Her father built his first sawmill at the beginning of the 18th century on the Ramezay property located on the seigneury of Chambly, Quebec, on the banks of the Huron River. The sawmill was well situated so it could supply beams, planks and planking to customers, including the shipyards of Quebec City.

At around 30, Louise assumed a management role by taking partial control of the family's sawmill, which was not easy given that it was destroyed with regularity by spring floods. When her father died in 1724, his wife initially assumed management of the sawmill in partnership with Clément de Sabrevois de Bleury, but that arrangement ended in a long and messy lawsuit. After it was settled in 1739, Louise assumed sole management from her mother and prospered.

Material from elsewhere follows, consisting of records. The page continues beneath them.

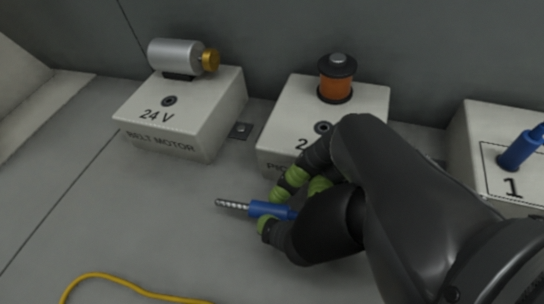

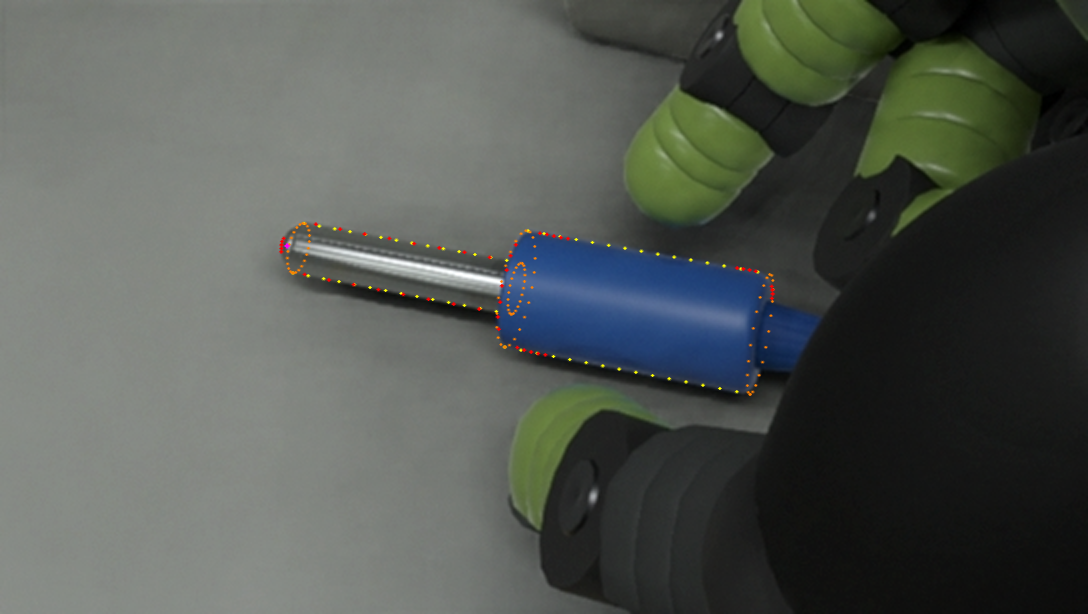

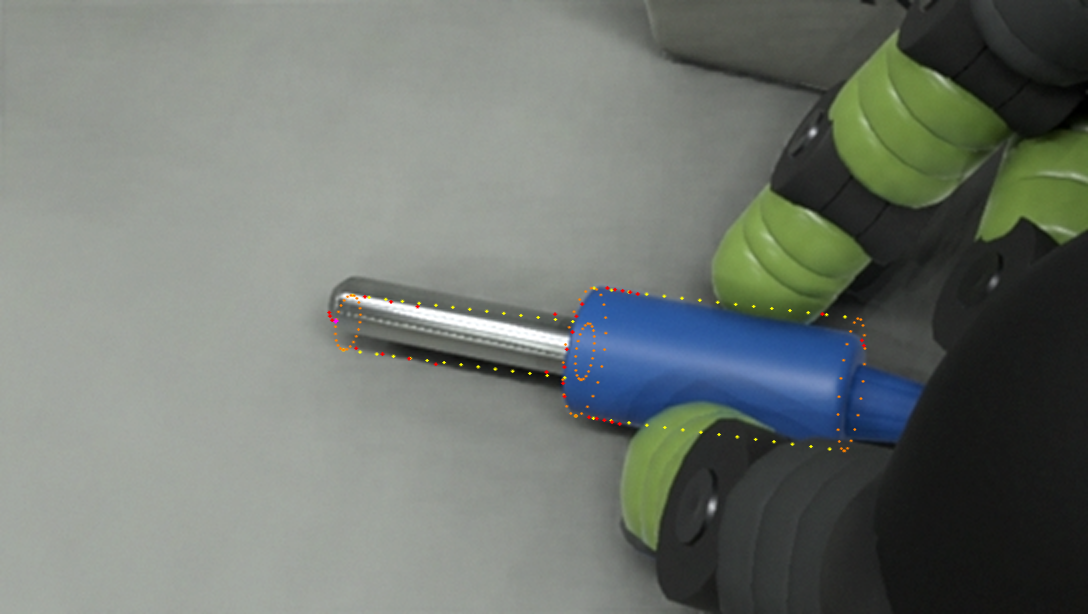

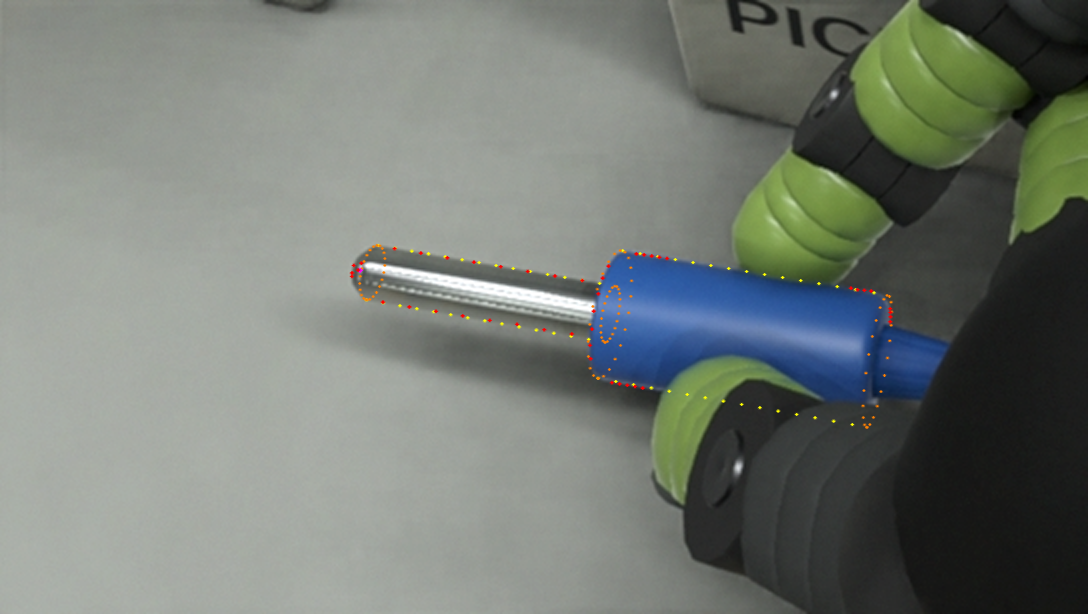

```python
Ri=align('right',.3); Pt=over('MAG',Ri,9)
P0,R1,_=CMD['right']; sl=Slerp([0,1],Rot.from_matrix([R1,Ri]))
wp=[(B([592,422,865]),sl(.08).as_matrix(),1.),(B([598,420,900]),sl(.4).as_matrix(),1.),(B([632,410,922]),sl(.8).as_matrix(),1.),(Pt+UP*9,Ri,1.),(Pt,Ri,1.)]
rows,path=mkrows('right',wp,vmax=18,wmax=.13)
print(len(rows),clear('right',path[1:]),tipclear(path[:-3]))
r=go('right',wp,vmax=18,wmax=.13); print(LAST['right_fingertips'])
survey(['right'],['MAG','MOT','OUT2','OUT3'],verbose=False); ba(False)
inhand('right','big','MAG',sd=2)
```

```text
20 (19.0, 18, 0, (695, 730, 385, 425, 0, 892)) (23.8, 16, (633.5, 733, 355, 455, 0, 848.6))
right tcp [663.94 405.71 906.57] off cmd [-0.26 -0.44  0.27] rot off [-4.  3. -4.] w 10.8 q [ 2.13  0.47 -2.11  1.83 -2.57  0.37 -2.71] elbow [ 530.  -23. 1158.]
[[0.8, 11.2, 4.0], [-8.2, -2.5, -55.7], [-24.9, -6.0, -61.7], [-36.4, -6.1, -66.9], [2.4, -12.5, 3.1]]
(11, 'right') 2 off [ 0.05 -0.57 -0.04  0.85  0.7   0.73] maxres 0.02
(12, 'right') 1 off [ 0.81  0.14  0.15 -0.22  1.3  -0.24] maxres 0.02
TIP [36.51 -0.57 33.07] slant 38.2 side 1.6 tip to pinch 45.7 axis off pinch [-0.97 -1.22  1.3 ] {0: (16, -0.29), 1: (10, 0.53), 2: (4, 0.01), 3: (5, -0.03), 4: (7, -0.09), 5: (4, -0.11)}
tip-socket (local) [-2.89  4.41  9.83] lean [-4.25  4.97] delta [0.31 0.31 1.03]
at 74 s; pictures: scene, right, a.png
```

According to Fortin: "It was therefore quite natural that she took over the management when the opportunity arose. Until her death at the age of 71, this single woman ran her sawmill and other enterprises with unwavering determination, despite the numerous obstacles." According to Paré: "For over 30 years, Louise de Ramezay constantly ensured that the sawmill on the Huron River remained operational, as the business had to pay an annual rent of 112 livres to the seigneurs of Chambly and 600 livres to her sisters and her brother, Jean-Baptiste-Nicolas-Roch, who, like her, were heirs to their father's estate." By 1755, Louise was operating a tannery and several other mills in addition to the one she had inherited. The contract for the first sawmill was renewed regularly, which was considered a "testament to its success and almost uninterrupted operation."

Louise never married. She died in Chambly, Quebec, on 22 October 1776.